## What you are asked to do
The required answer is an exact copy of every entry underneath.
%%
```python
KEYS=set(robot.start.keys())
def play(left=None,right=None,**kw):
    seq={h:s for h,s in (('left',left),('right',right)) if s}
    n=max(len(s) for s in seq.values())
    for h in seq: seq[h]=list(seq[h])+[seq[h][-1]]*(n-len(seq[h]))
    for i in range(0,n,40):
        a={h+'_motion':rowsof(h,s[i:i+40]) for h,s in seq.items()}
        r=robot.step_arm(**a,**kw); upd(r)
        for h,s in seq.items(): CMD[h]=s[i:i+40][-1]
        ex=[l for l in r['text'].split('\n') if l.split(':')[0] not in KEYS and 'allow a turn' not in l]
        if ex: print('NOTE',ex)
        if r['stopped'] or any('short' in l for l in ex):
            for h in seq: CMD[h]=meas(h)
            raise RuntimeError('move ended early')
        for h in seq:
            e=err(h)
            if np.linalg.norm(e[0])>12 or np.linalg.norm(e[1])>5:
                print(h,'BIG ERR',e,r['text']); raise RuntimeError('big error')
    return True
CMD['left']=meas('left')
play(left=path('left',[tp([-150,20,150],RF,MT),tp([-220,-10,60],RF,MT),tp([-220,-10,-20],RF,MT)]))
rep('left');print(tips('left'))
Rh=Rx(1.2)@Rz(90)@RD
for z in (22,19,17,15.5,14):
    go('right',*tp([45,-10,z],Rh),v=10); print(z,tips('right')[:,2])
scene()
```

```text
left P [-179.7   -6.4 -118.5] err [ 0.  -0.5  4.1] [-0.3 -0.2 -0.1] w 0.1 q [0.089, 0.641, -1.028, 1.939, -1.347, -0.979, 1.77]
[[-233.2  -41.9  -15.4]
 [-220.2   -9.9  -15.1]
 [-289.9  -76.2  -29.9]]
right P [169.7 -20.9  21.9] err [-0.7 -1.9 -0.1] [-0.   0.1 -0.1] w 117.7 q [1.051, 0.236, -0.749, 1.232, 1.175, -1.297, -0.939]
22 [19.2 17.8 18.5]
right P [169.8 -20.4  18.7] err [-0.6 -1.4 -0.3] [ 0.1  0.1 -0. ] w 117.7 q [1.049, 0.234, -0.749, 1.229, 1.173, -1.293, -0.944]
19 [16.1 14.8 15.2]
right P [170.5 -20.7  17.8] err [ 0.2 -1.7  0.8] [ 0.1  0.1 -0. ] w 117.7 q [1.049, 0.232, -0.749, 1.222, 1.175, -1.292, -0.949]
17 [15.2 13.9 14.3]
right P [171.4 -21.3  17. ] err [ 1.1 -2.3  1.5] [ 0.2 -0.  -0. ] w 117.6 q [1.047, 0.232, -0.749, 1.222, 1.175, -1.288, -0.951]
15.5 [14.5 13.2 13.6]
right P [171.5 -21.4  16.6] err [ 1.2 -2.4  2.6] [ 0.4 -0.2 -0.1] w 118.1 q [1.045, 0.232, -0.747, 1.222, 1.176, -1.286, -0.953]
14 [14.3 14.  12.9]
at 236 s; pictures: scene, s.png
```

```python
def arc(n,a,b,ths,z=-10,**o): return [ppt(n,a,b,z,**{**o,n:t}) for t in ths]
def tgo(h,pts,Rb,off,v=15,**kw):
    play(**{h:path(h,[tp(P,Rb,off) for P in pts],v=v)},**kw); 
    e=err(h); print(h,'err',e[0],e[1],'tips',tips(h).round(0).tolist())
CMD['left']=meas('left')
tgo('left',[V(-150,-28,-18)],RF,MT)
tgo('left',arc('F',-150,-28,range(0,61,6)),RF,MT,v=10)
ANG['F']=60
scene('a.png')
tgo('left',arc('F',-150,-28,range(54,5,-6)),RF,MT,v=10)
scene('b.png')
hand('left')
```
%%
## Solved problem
```python
KEYS=set(robot.start.keys())
def play(left=None,right=None,**kw):
    seq={h:s for h,s in (('left',left),('right',right)) if s}
    n=max(len(s) for s in seq.values())
    for h in seq: seq[h]=list(seq[h])+[seq[h][-1]]*(n-len(seq[h]))
    for i in range(0,n,40):
        a={h+'_motion':rowsof(h,s[i:i+40]) for h,s in seq.items()}
        r=robot.step_arm(**a,**kw); upd(r)
        for h,s in seq.items(): CMD[h]=s[i:i+40][-1]
        ex=[l for l in r['text'].split('\n') if l.split(':')[0] not in KEYS and 'allow a turn' not in l]
        if ex: print('NOTE',ex)
        if r['stopped'] or any('short' in l for l in ex):
            for h in seq: CMD[h]=meas(h)
            raise RuntimeError('move ended early')
        for h in seq:
            e=err(h)
            if np.linalg.norm(e[0])>12 or np.linalg.norm(e[1])>5:
                print(h,'BIG ERR',e,r['text']); raise RuntimeError('big error')
    return True
CMD['left']=meas('left')
play(left=path('left',[tp([-150,20,150],RF,MT),tp([-220,-10,60],RF,MT),tp([-220,-10,-20],RF,MT)]))
rep('left');print(tips('left'))
Rh=Rx(1.2)@Rz(90)@RD
for z in (22,19,17,15.5,14):
    go('right',*tp([45,-10,z],Rh),v=10); print(z,tips('right')[:,2])
scene()
```

```text
left P [-179.7   -6.4 -118.5] err [ 0.  -0.5  4.1] [-0.3 -0.2 -0.1] w 0.1 q [0.089, 0.641, -1.028, 1.939, -1.347, -0.979, 1.77]
[[-233.2  -41.9  -15.4]
 [-220.2   -9.9  -15.1]
 [-289.9  -76.2  -29.9]]
right P [169.7 -20.9  21.9] err [-0.7 -1.9 -0.1] [-0.   0.1 -0.1] w 117.7 q [1.051, 0.236, -0.749, 1.232, 1.175, -1.297, -0.939]
22 [19.2 17.8 18.5]
right P [169.8 -20.4  18.7] err [-0.6 -1.4 -0.3] [ 0.1  0.1 -0. ] w 117.7 q [1.049, 0.234, -0.749, 1.229, 1.173, -1.293, -0.944]
19 [16.1 14.8 15.2]
right P [170.5 -20.7  17.8] err [ 0.2 -1.7  0.8] [ 0.1  0.1 -0. ] w 117.7 q [1.049, 0.232, -0.749, 1.222, 1.175, -1.292, -0.949]
17 [15.2 13.9 14.3]
right P [171.4 -21.3  17. ] err [ 1.1 -2.3  1.5] [ 0.2 -0.  -0. ] w 117.6 q [1.047, 0.232, -0.749, 1.222, 1.175, -1.288, -0.951]
15.5 [14.5 13.2 13.6]
right P [171.5 -21.4  16.6] err [ 1.2 -2.4  2.6] [ 0.4 -0.2 -0.1] w 118.1 q [1.045, 0.232, -0.747, 1.222, 1.176, -1.286, -0.953]
14 [14.3 14.  12.9]
at 236 s; pictures: scene, s.png
```

```python
def arc(n,a,b,ths,z=-10,**o): return [ppt(n,a,b,z,**{**o,n:t}) for t in ths]
def tgo(h,pts,Rb,off,v=15,**kw):
    play(**{h:path(h,[tp(P,Rb,off) for P in pts],v=v)},**kw); 
    e=err(h); print(h,'err',e[0],e[1],'tips',tips(h).round(0).tolist())
CMD['left']=meas('left')
tgo('left',[V(-150,-28,-18)],RF,MT)
tgo('left',arc('F',-150,-28,range(0,61,6)),RF,MT,v=10)
ANG['F']=60
scene('a.png')
tgo('left',arc('F',-150,-28,range(54,5,-6)),RF,MT,v=10)
scene('b.png')
hand('left')
```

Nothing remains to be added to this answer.